For a long time, the body node on XWiki pages have contained information about the state of panels (.hideright, .hideleft), drawer position (.drawer) and the current Skin (.flamingo-skin).
I think it’s an appropriate solution to a few situations, and I personally used it in some more recent developments: panel-left-width-<X> and preference-underlining-only-inline-link. I plan to use this again to convey the “isAdvancedUser” info at https://github.com/xwiki/xwiki-platform/pull/5001 .

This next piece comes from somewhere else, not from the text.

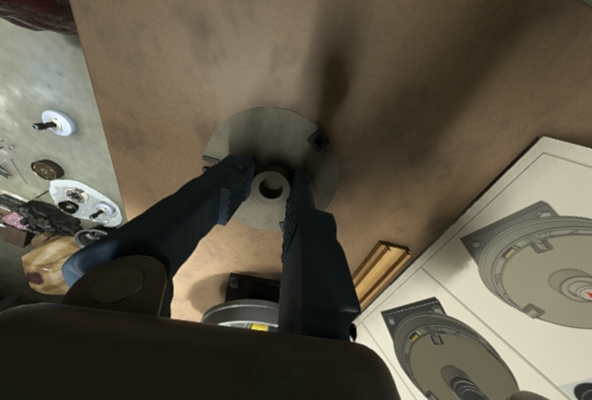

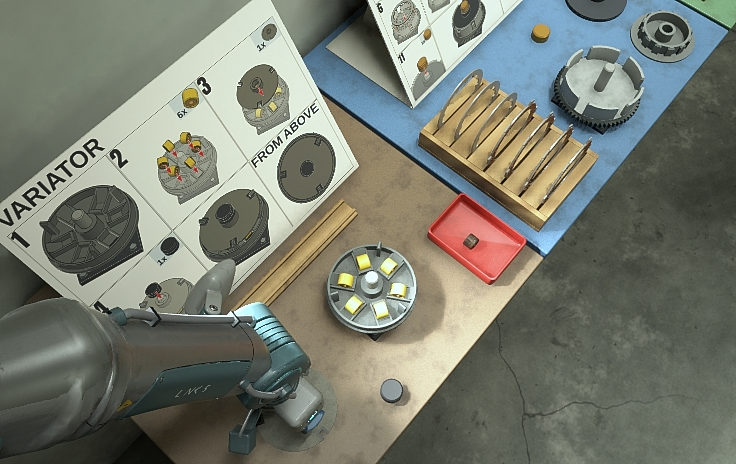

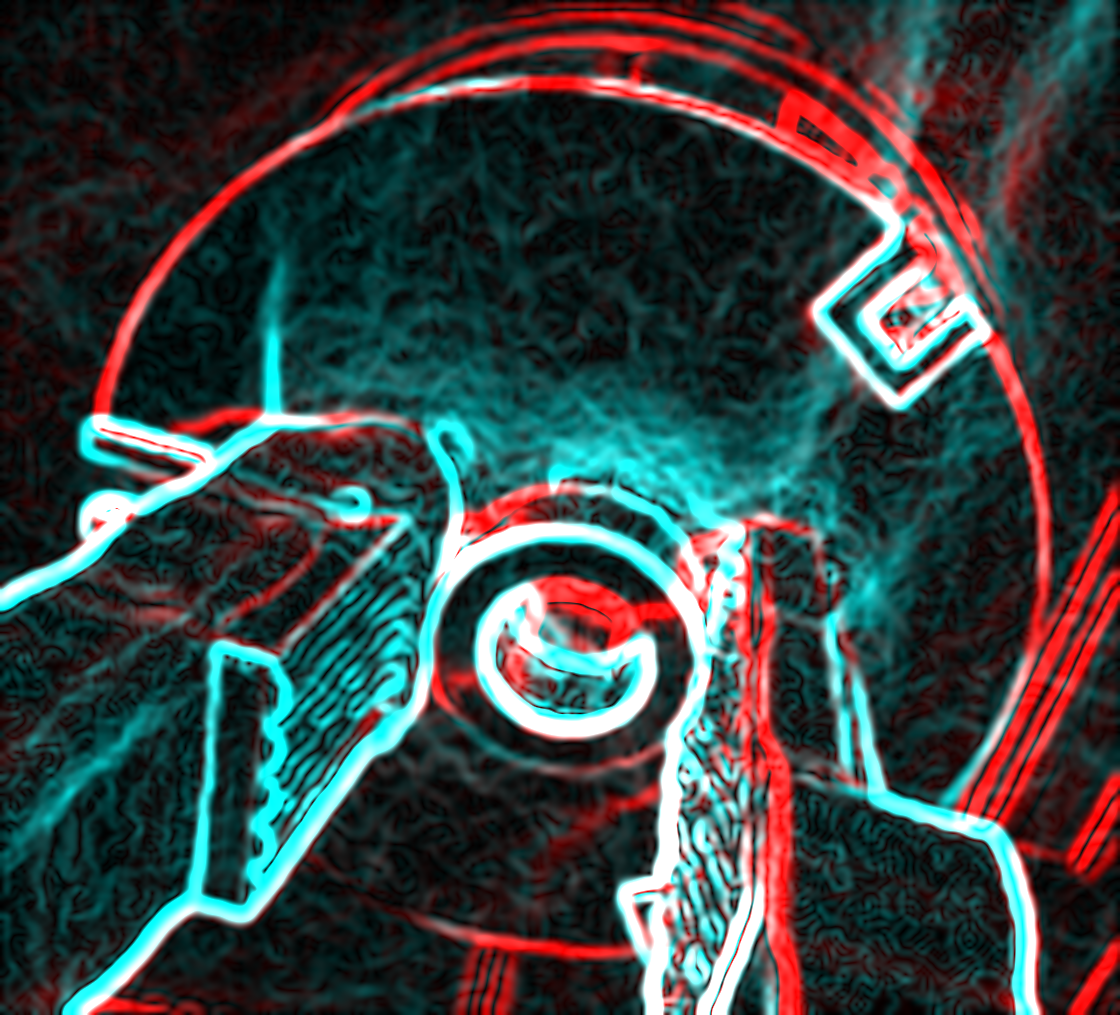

Note that another solution for those situations would be to use CSS variables to contain this info. This is a more powerful system, but it’s more fragile (any stylesheet can change the value to what it wants and influence other stylesheets…). IMO it’s out of the question as long as we support LESS stylesheets because they do not work well with CSS variables and there’s no easy parallel solution we could make with LESS variables.
Proposals
- Set the
<body>classes as API. - Add the
advanced-userclass to the<body>
Details
- This entails updating the documentation. I’d take time to take care of it of course.
- This means that any change forward on the classes available on the body object should be proposed/voted and documented.
- We should eventually add automated tests to cover that those classes are available (at the very least for a standard use-case).
Explanation
This is a very stable implementation. I’d rather have custom stylesheets rely on these than anything else. Without an API, we end up having to repeat this state information in the velocity templates for every component that needs it, which can be innefficient computationally (e.g. check edit rights a few times through the templates for the page, one should be enough to provide enough info for CSS to work as expected). In addition, it clutters the code and generated HTML.
This would be the first HTML API as far as I know (it’s a bit different from indications found on front end components docs). We can use the experience on this to see what works/what are the limits of doing this.
Here’s my +1 for proposals 1. and 2.
@mleduc What do you think of this (especially no.1)? How do you do those “conditional styles” in Cristal?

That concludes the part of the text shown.